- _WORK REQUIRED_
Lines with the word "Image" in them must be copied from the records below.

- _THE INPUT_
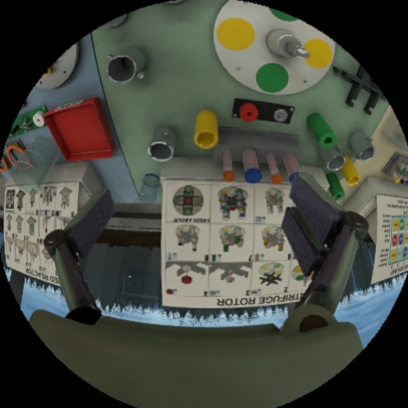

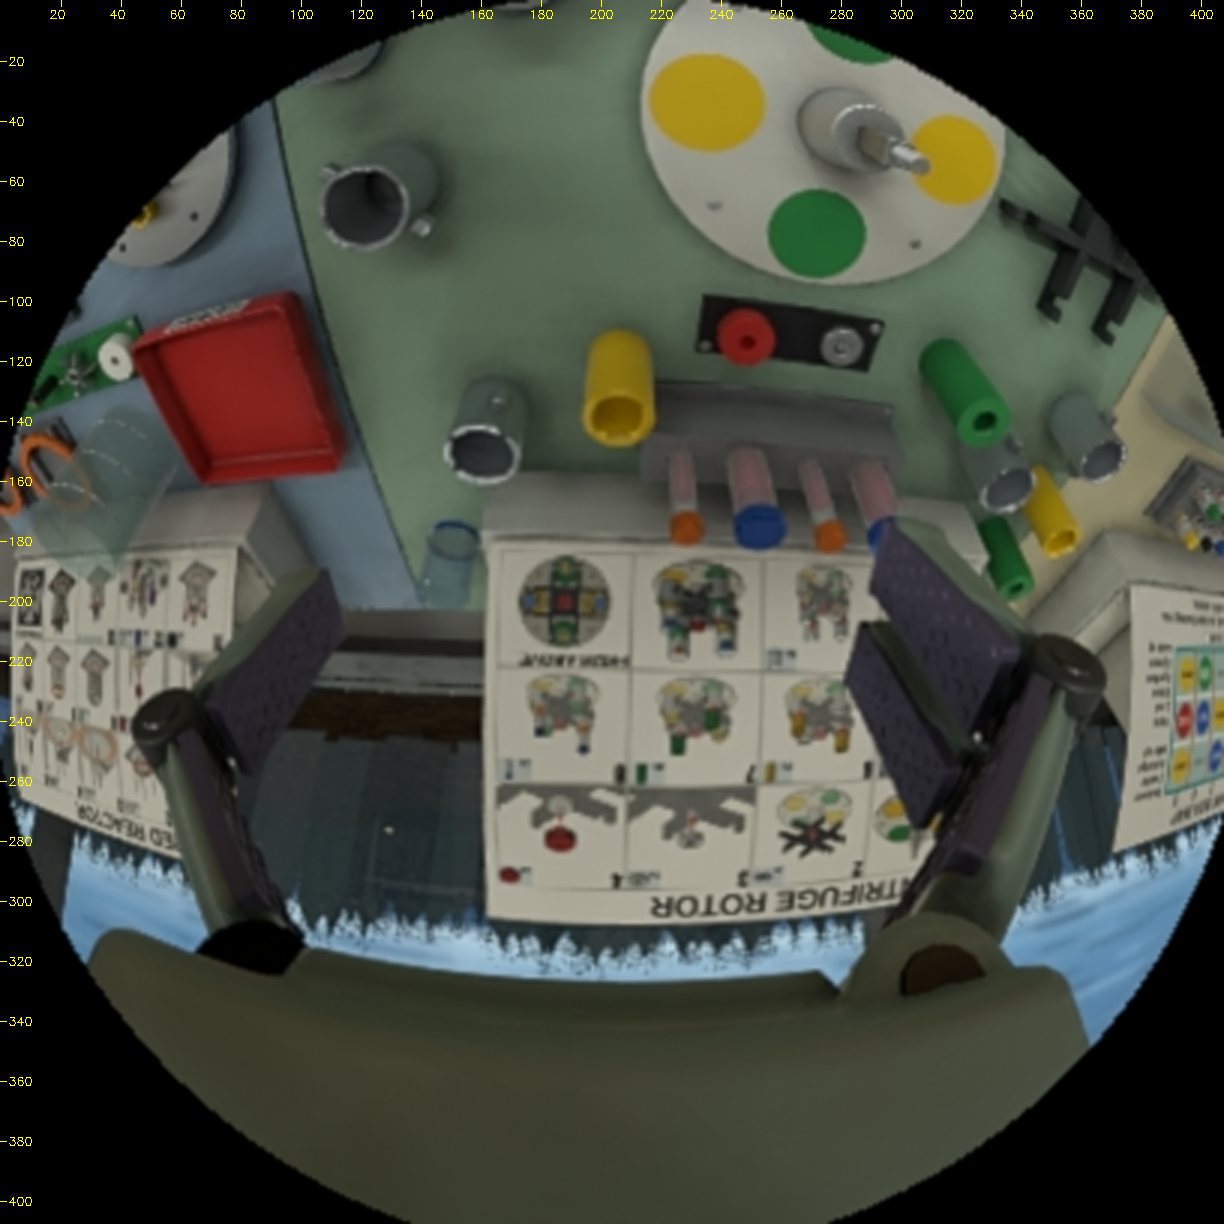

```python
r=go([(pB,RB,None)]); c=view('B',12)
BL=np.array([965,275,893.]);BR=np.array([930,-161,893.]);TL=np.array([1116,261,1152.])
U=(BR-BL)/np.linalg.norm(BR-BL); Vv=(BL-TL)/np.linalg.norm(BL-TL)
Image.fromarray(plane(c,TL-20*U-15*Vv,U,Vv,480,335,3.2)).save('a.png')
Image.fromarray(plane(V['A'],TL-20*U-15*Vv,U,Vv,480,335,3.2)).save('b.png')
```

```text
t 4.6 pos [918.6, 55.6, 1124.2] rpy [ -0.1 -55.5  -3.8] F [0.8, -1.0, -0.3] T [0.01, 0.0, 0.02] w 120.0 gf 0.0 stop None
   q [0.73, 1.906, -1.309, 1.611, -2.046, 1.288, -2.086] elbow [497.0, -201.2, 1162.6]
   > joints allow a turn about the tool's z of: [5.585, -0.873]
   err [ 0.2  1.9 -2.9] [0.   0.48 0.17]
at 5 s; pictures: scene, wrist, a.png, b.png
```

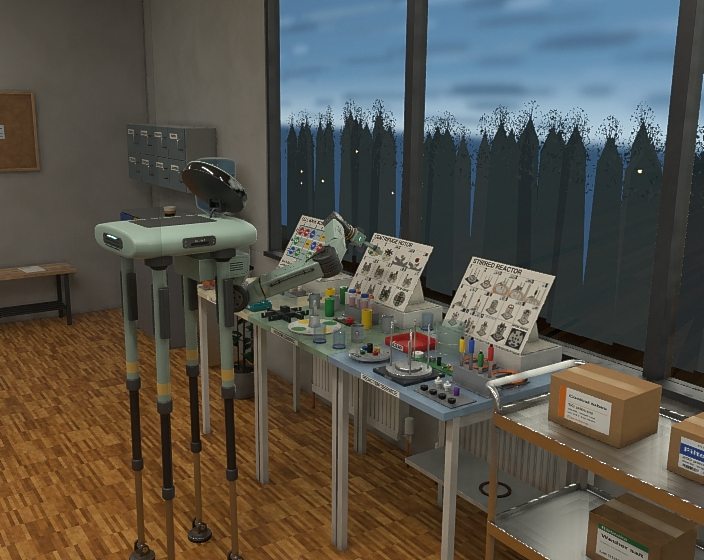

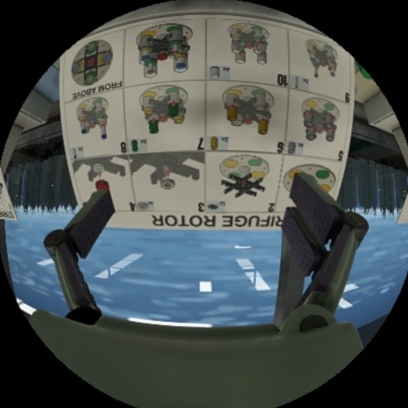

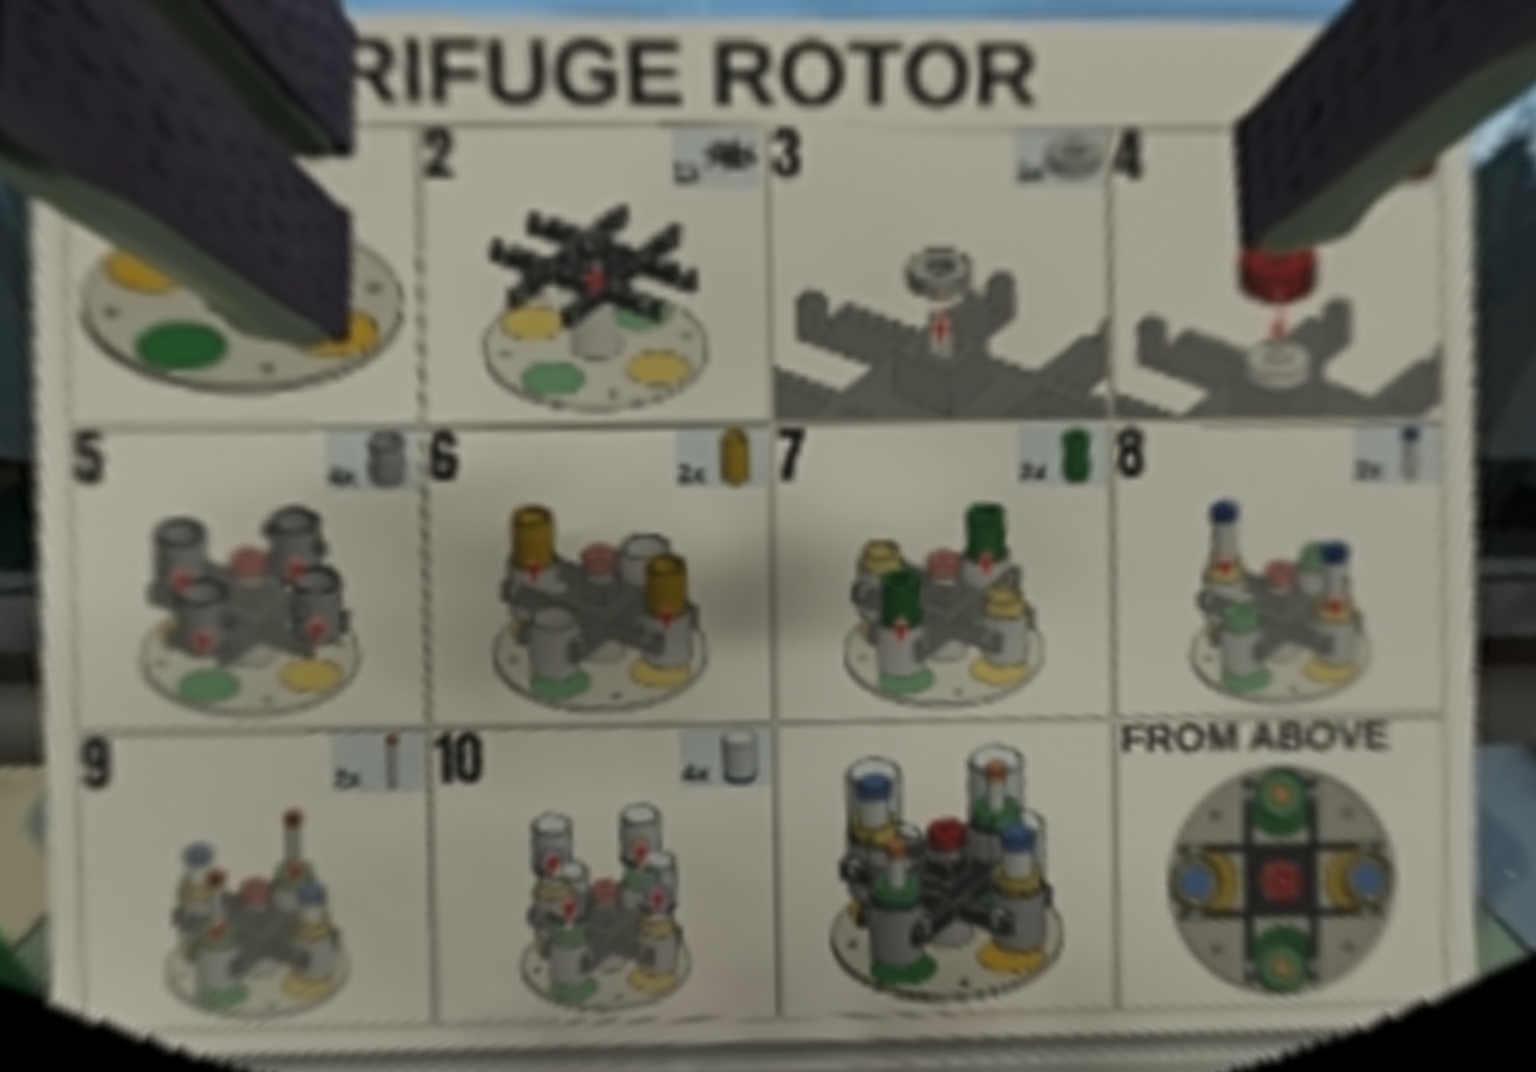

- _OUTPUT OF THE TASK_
Image.fromarray(plane(c,TL-20*U-15*Vv,U,Vv,480,335,3.2)).save('a.png')
Image.fromarray(plane(V['A'],TL-20*U-15*Vv,U,Vv,480,335,3.2)).save('b.png')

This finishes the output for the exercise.